Curled up in his bed, Trevor holding me against him, his body relaxed, I was almost positive it was all in my head. We had nothing to talk about. I closed my eyes and drifted off to sleep.
* * *
“Are you freakin’ kidding me?” Celia thumped her tub of silverware down on the table and slid into the opposite side of the booth. “You’ve gone beyond glowing, Ken. You’re about as bright as a fluorescent bulb now.”
I wrinkled my nose. “Gee, thanks? I think? Fluorescents tend to make me look washed out.”
“Hush your mouth.” Silverware clanked as she dug into the tub, a stack of napkins in front of her. “You look even happier than you did a week ago. I didn’t know that was possible, because you looked really damn happy then.”

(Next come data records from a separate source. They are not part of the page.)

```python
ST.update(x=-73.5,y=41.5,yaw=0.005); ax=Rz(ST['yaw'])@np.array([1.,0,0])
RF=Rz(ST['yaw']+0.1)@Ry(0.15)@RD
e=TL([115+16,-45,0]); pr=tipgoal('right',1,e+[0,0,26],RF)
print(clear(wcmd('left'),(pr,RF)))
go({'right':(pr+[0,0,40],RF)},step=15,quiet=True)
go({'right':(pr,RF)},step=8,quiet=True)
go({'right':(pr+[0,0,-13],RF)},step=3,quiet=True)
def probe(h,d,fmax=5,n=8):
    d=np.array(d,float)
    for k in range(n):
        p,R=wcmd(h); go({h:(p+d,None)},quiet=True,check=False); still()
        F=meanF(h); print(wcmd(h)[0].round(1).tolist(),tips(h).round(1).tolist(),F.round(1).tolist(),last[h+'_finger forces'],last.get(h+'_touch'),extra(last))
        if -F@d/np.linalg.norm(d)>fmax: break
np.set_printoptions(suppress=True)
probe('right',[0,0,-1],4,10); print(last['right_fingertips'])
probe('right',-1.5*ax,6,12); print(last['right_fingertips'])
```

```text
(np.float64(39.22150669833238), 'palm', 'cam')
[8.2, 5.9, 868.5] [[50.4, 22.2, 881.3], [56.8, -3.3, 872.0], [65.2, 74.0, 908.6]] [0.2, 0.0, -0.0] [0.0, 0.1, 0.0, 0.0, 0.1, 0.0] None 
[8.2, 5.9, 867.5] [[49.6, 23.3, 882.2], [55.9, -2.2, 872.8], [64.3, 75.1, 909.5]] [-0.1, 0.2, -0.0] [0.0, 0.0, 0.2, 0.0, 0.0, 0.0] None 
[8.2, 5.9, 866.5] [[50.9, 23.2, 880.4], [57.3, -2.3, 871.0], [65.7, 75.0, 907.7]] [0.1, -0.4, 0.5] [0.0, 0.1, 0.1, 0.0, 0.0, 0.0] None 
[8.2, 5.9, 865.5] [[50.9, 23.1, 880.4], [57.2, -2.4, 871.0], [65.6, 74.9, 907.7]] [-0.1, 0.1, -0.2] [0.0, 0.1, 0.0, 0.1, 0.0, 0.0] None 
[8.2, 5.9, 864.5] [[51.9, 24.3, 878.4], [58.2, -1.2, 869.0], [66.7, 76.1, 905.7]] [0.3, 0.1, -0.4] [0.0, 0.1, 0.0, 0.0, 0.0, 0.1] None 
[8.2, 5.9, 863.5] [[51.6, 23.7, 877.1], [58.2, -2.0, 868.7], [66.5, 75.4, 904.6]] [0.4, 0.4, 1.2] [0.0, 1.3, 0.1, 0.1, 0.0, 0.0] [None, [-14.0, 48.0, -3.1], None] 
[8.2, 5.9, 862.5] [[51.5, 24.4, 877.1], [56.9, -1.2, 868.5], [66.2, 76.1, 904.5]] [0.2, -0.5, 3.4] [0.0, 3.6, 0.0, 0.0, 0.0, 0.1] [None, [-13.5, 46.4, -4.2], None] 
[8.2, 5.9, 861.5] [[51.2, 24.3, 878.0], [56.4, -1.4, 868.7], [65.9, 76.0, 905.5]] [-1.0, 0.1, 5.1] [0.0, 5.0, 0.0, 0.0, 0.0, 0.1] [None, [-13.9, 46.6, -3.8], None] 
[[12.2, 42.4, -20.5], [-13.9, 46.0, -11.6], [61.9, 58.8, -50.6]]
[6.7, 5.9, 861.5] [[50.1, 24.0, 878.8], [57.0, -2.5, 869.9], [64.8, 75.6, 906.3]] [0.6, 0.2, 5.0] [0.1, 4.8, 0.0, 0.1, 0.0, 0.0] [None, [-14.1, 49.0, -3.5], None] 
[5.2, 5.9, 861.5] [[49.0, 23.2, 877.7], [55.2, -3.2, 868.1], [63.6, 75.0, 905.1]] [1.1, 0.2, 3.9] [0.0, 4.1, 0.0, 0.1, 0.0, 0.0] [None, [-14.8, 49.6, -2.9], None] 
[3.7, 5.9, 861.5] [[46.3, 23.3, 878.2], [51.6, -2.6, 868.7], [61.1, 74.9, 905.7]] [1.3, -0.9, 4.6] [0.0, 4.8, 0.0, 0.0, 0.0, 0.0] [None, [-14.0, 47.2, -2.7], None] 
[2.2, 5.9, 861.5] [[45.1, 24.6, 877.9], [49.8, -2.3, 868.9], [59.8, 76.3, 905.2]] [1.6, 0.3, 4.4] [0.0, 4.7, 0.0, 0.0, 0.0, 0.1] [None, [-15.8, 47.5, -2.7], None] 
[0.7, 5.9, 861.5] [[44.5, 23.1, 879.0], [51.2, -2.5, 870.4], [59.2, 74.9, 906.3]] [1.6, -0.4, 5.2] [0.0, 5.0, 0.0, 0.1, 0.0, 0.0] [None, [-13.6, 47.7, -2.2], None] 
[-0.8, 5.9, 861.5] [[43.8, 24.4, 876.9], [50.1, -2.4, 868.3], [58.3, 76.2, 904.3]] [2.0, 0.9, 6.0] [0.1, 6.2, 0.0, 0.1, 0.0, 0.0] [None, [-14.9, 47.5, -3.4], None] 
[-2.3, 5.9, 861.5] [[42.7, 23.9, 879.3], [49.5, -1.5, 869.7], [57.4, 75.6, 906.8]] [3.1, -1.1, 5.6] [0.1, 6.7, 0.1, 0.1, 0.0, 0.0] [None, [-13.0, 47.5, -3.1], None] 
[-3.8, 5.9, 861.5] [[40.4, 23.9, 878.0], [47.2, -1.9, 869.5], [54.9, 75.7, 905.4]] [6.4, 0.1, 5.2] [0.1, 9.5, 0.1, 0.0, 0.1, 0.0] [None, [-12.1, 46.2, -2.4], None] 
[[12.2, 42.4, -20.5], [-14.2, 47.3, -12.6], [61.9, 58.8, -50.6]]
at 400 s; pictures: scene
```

The smile threatening to spread across my lips likely would have been smug, and I’d never been one for flaunting my gets in front of others. I bit the inside of my lower lip instead. “Time, grasshopper. All you need is time and for the boys to grow up a little.”
She flipped me the bird, and then I did laugh. “No, I’m done with men. I’m gonna use them for sex and get a cat or something to keep me company.”
“Pretty bold declaration. You’re only what, twenty two?”
“Twenty one,” she confirmed. “And I’ve been chasing bad boys since I was old enough to know what a bad boy was. I’ve yet to meet this mythical ‘bad boy with a heart of gold.’”
We rolled silverware, and I tried to convince Celia she was too young to write off dating and falling in love. “At least wait until you’re thirty or something,” I suggested.
She gave me a sour look. “At thirty, I’ll be making a shit-ton of money and won’t have time to date anyway. No, better to do it now and give myself time to get used to it.”
Gwen hollered for us to stop jabbering and work faster, cutting the conversation short. I scooped my silverware bundles back into the tub and got out of the booth, carrying the tub to the counter as the bells jingled over the door.
That was the last bit of quiet I had for the shift.
The place buzzed with noise. In the little under two months I’d been working there, I’d never seen it so busy. My break consisted of a hurried sandwich eaten hunched over a counter in the kitchen, using one hand to text Trevor back that I had to stop at my place for clean clothes before I headed to his.